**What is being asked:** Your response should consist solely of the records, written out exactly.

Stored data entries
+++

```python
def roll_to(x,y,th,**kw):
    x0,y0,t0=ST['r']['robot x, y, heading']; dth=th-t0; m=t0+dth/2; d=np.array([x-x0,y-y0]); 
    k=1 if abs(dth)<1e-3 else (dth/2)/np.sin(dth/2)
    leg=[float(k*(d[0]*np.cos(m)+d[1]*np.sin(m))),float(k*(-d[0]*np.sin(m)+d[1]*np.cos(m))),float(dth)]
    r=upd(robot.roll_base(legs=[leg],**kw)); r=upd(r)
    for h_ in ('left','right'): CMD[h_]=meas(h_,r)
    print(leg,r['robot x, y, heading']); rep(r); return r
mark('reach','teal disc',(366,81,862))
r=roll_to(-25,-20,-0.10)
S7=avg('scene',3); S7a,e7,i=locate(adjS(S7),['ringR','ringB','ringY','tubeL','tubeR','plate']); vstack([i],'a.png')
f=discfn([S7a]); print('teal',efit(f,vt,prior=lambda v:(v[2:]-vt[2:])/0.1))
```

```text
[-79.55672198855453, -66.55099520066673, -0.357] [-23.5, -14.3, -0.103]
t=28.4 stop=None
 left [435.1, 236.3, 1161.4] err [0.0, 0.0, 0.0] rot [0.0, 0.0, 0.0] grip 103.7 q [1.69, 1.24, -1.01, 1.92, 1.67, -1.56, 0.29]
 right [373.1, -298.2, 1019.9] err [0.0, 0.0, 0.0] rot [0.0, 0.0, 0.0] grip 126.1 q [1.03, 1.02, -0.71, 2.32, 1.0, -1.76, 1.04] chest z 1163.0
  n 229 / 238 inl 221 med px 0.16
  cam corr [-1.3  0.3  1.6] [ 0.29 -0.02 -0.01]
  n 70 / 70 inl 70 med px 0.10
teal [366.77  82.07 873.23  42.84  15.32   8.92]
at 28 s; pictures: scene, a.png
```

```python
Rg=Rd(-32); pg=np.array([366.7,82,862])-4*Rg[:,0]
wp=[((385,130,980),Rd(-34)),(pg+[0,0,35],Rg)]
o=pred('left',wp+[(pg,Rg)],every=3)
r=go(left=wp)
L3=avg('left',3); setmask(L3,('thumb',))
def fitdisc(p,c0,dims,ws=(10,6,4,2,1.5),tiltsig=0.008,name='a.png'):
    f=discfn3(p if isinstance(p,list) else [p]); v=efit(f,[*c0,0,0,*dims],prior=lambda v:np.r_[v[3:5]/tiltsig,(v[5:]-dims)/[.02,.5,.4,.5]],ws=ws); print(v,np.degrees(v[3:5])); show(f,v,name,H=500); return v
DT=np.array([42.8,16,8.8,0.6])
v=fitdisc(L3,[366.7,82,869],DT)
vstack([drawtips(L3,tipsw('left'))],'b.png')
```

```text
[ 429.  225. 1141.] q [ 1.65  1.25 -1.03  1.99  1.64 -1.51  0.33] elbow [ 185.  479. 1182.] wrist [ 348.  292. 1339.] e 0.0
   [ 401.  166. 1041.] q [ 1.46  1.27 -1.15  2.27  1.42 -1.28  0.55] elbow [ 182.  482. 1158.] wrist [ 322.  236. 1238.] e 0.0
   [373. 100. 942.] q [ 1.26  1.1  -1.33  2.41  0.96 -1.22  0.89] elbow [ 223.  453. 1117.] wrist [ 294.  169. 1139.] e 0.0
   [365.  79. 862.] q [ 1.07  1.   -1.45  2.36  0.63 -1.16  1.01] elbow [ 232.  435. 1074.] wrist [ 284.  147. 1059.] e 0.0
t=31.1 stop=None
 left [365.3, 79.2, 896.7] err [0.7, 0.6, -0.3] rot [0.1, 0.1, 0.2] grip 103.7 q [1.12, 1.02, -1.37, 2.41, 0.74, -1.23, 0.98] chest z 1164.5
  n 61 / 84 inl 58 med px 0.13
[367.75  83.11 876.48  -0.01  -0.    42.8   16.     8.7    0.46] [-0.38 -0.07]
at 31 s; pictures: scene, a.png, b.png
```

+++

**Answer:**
```python
def roll_to(x,y,th,**kw):
    x0,y0,t0=ST['r']['robot x, y, heading']; dth=th-t0; m=t0+dth/2; d=np.array([x-x0,y-y0]); 
    k=1 if abs(dth)<1e-3 else (dth/2)/np.sin(dth/2)
    leg=[float(k*(d[0]*np.cos(m)+d[1]*np.sin(m))),float(k*(-d[0]*np.sin(m)+d[1]*np.cos(m))),float(dth)]
    r=upd(robot.roll_base(legs=[leg],**kw)); r=upd(r)
    for h_ in ('left','right'): CMD[h_]=meas(h_,r)
    print(leg,r['robot x, y, heading']); rep(r); return r
mark('reach','teal disc',(366,81,862))
r=roll_to(-25,-20,-0.10)
S7=avg('scene',3); S7a,e7,i=locate(adjS(S7),['ringR','ringB','ringY','tubeL','tubeR','plate']); vstack([i],'a.png')
f=discfn([S7a]); print('teal',efit(f,vt,prior=lambda v:(v[2:]-vt[2:])/0.1))
```

```text
[-79.55672198855453, -66.55099520066673, -0.357] [-23.5, -14.3, -0.103]
t=28.4 stop=None
 left [435.1, 236.3, 1161.4] err [0.0, 0.0, 0.0] rot [0.0, 0.0, 0.0] grip 103.7 q [1.69, 1.24, -1.01, 1.92, 1.67, -1.56, 0.29]
 right [373.1, -298.2, 1019.9] err [0.0, 0.0, 0.0] rot [0.0, 0.0, 0.0] grip 126.1 q [1.03, 1.02, -0.71, 2.32, 1.0, -1.76, 1.04] chest z 1163.0
  n 229 / 238 inl 221 med px 0.16
  cam corr [-1.3  0.3  1.6] [ 0.29 -0.02 -0.01]
  n 70 / 70 inl 70 med px 0.10
teal [366.77  82.07 873.23  42.84  15.32   8.92]
at 28 s; pictures: scene, a.png
```

```python
Rg=Rd(-32); pg=np.array([366.7,82,862])-4*Rg[:,0]
wp=[((385,130,980),Rd(-34)),(pg+[0,0,35],Rg)]
o=pred('left',wp+[(pg,Rg)],every=3)
r=go(left=wp)
L3=avg('left',3); setmask(L3,('thumb',))
def fitdisc(p,c0,dims,ws=(10,6,4,2,1.5),tiltsig=0.008,name='a.png'):
    f=discfn3(p if isinstance(p,list) else [p]); v=efit(f,[*c0,0,0,*dims],prior=lambda v:np.r_[v[3:5]/tiltsig,(v[5:]-dims)/[.02,.5,.4,.5]],ws=ws); print(v,np.degrees(v[3:5])); show(f,v,name,H=500); return v
DT=np.array([42.8,16,8.8,0.6])
v=fitdisc(L3,[366.7,82,869],DT)
vstack([drawtips(L3,tipsw('left'))],'b.png')
```

```text
[ 429.  225. 1141.] q [ 1.65  1.25 -1.03  1.99  1.64 -1.51  0.33] elbow [ 185.  479. 1182.] wrist [ 348.  292. 1339.] e 0.0
   [ 401.  166. 1041.] q [ 1.46  1.27 -1.15  2.27  1.42 -1.28  0.55] elbow [ 182.  482. 1158.] wrist [ 322.  236. 1238.] e 0.0
   [373. 100. 942.] q [ 1.26  1.1  -1.33  2.41  0.96 -1.22  0.89] elbow [ 223.  453. 1117.] wrist [ 294.  169. 1139.] e 0.0
   [365.  79. 862.] q [ 1.07  1.   -1.45  2.36  0.63 -1.16  1.01] elbow [ 232.  435. 1074.] wrist [ 284.  147. 1059.] e 0.0
t=31.1 stop=None
 left [365.3, 79.2, 896.7] err [0.7, 0.6, -0.3] rot [0.1, 0.1, 0.2] grip 103.7 q [1.12, 1.02, -1.37, 2.41, 0.74, -1.23, 0.98] chest z 1164.5
  n 61 / 84 inl 58 med px 0.13
[367.75  83.11 876.48  -0.01  -0.    42.8   16.     8.7    0.46] [-0.38 -0.07]
at 31 s; pictures: scene, a.png, b.png
```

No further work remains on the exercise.